In connection with helm controls, it is a basic requirement that undesired and unintentional changes in the setting of the steering device should be prevented, especially for safety reasons. In fact, should the helmsman fall accidentally overboard, the water flow around the steering device is liable to act such that the steering device left to itself swings into an ever tighter turn, whereby the boat will circle around the man in the water on a closing spiral course and become a positive hazard.
Powerplant controls also require that no undesired change be applied fortuitously to any pre-selected settings.
A most widely employed method of preventing undesired and fortuitous changes to the setting of the actuated member has been that of braking the rotational movement of the actuating member such as by means of a slip clutch between the actuating and actuated members. However, this tends to make the actuating-member stiffer and tiring to operate, and in any event cannot provide failsafe unalterability of the setting where, for example, the forces acting on the actuated member are large ones.
Therefore, it is the object of this invention to provide a safety device for small craft helm, throttle and directional controls which can fulfill the above-specified demands.

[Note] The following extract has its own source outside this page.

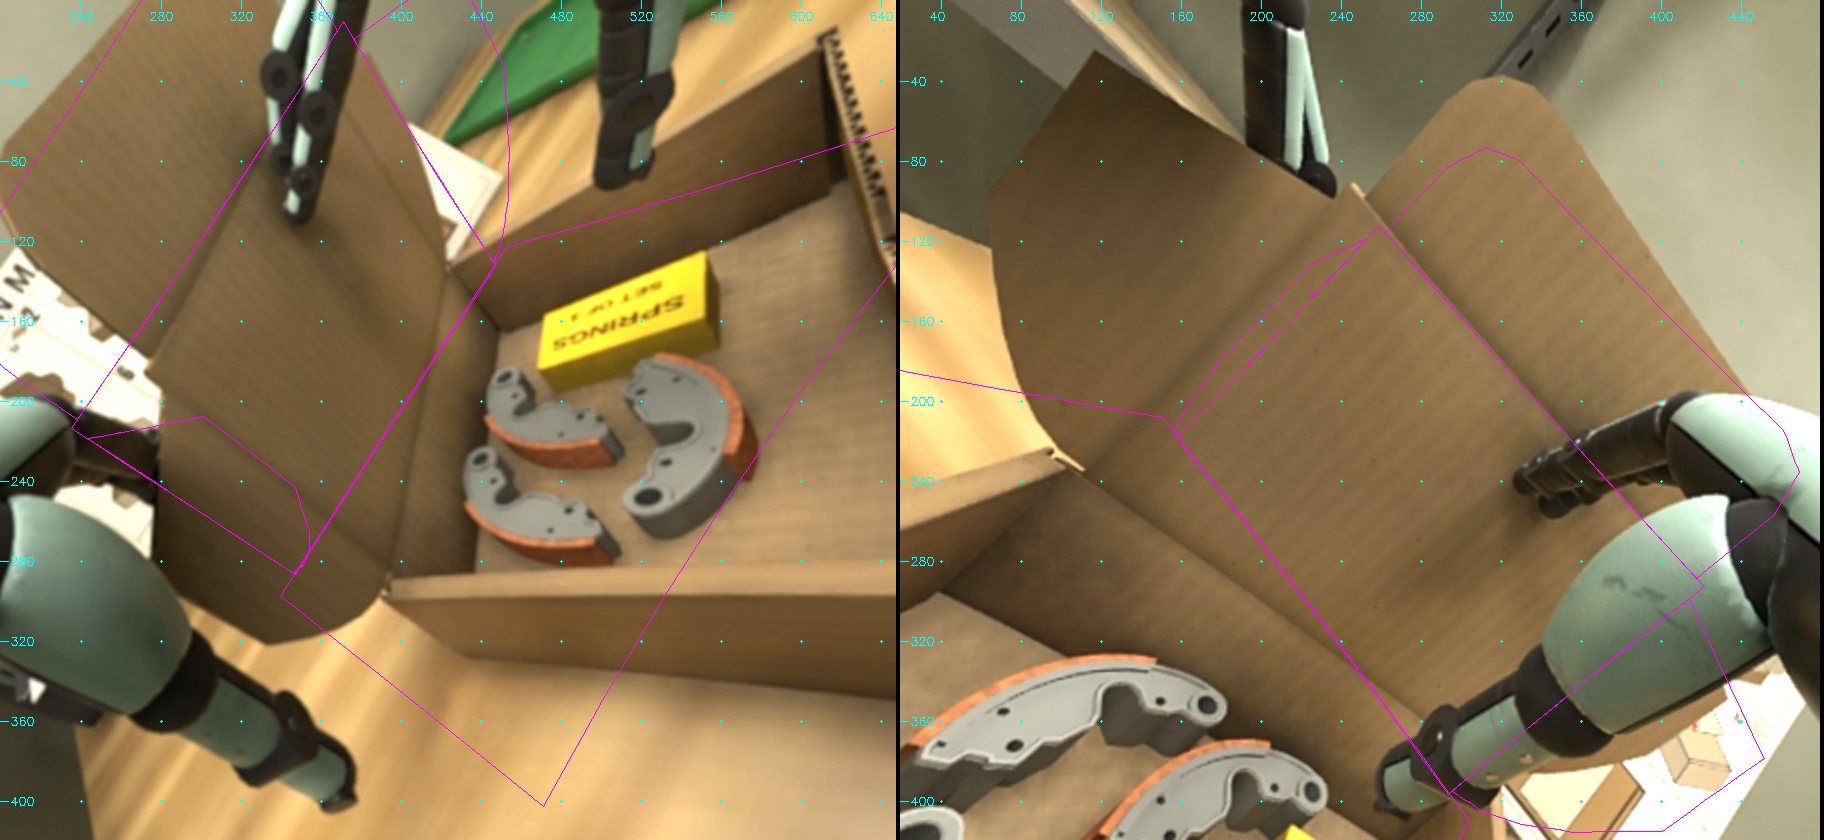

This object is achieved by a safety device for small craft helm, throttle and directional controls, intended for operation between an actuating member and an actuated member of the helm, throttle and directional controls, characterized in that the actuating and actuated members are coupled rotatively together through a one-way mechanical coupling means wherein a resilient force holds the actuated member constantly in a locked position, and release is accomplished automatically by moving the actuating member against said resilient force to transfer motion to the actuated member from the actuating member.
For a clearer understanding of the features and advantages of this invention, some embodiments thereof will be described hereinafter with reference to the accompanying drawings, wherein:
FIG. 1 is a perspective view of a steering wheel and associated helm box for the control cable in the steering system of a water vehicle;
FIG. 2A shows a first embodiment of the safety device according to the invention;
FIG. 2B shows a second embodiment of the safety device according to the invention;
FIG. 3A is a view of the safety device in FIG. 2A with parts shown in longitudinal section;
FIG. 3B is a view of the safety device in FIG. 2B with parts shown in longitudinal section;
FIG. 4A is a cross-sectional view taken along the line 4A--4A in FIG. 3A;
FIG. 4B is a cross-sectional view taken along the line 4B--4B in FIG. 3B;
FIG. 5A shows a third embodiment of the safety device according to the invention with parts shown in longitudinal section;
FIG. 5B shows a fourth embodiment of the safety device according to the invention with parts shown in longitudinal section;
FIG. 6A is a cross-sectional view taken along the line 6A--6A in FIG. 5A;
FIG. 6B is a cross-sectional view taken along the line 6B--6B in FIG. 5B;
FIG. 7 is a longitudinal section view of a fifth embodiment of the inventive safety device;
FIG. 8 is a cross-sectional view through the safety device shown in FIG. 7;
FIG. 9 is a perspective view of a dual-action, single lever control box providing control of the speed and reverse gear of a water vehicle powerplant and incorporating the safety device of this invention;
FIG. 10 is a cross-sectional view through the control box shown in FIG. 9, as equipped with the safety device of this invention; and
FIG. 11 depicts an applicative situation of the safety device according to the invention.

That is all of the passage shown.